Ikhwan juga menyesalkan perilaku pengacara yang diduga terlibat dalam suap ini. Menurutnya, advocat (pengacara) adalah officium nobile (profesi mulia) yang dilarang memberi suap. "Di profesi advokat ada kode etik advokat, dimana advokat sebagai officium nobile tidak boleh memberi suap," ucap Ikhwan.
Meski demikian, Ikhwan menilai, suap yang dilakukan Marcella Santoso dan Ardian Bakri adalah persoalan integritas pribadi. Tidak semua pengacara menangani perkara dengan memberi iming-iming kepada penegak hukum. “Jika hal itu terjadi (memberi suap), maka itu adalah masalah integritas personal yang mencoreng profesi,” ungkapnya.
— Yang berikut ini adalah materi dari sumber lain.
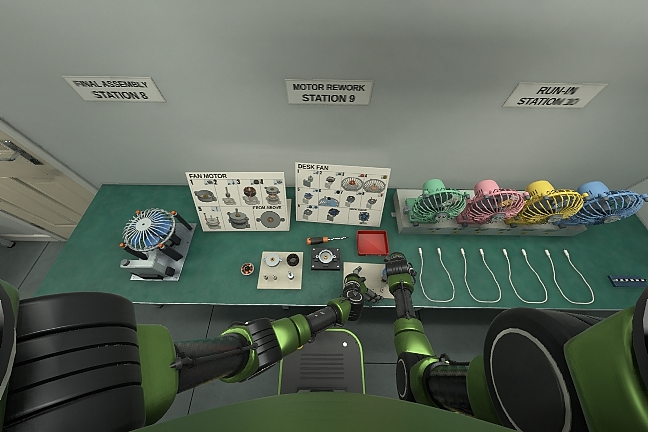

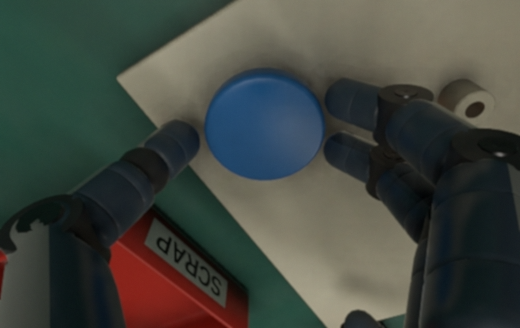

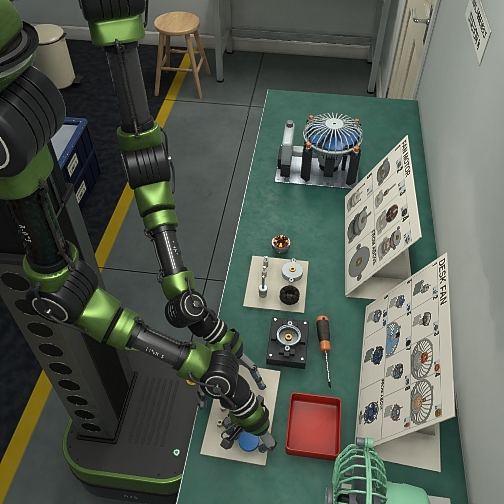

Untuk menghentikan praktik mafia peradilan, Ikhwan menilai, perlu dilakukan evaluasi total terhadap sistem peradilan. Ia menekankan pentingnya membangun sistem yang mampu melahirkan hakim yang kompeten dan berintegritas, dimulai dari proses rekrutmen.
"Rekruitmen perlu dipertimbangkan untuk merekrut calon-calon hakim yang telah berpengalaman di dunia hukum misal selama 10 atau 15 tahun, bukan fresh graduate," ujar Ikhwan.
Menurut dia, eksaminasi putusan oleh perguruan tinggi/ fakultas hukum atas putusan hakim juga perlu disemarakkan untuk menilai kualitas hakim, termasuk sebagai dasar promosi dan mutasi hakim.
Selain itu, dia mengusulkan pengawasan yang lebih kuat serta peningkatan kesejahteraan hakim. "Kesejahteraan hakim harus juga ditingkatkan," ucap Ikhwan.
Ke depannya, dia pun berharap agar independensi hakim bukan hanya slogan, tetapi diwujudkan dalam kualitas putusan yang berpijak pada logika hukum dan kebenaran. Menurut dia, hakim harus menjadi harapan terakhir bagi keadilan, bukan menjadi bagian dari persoalan itu sendiri.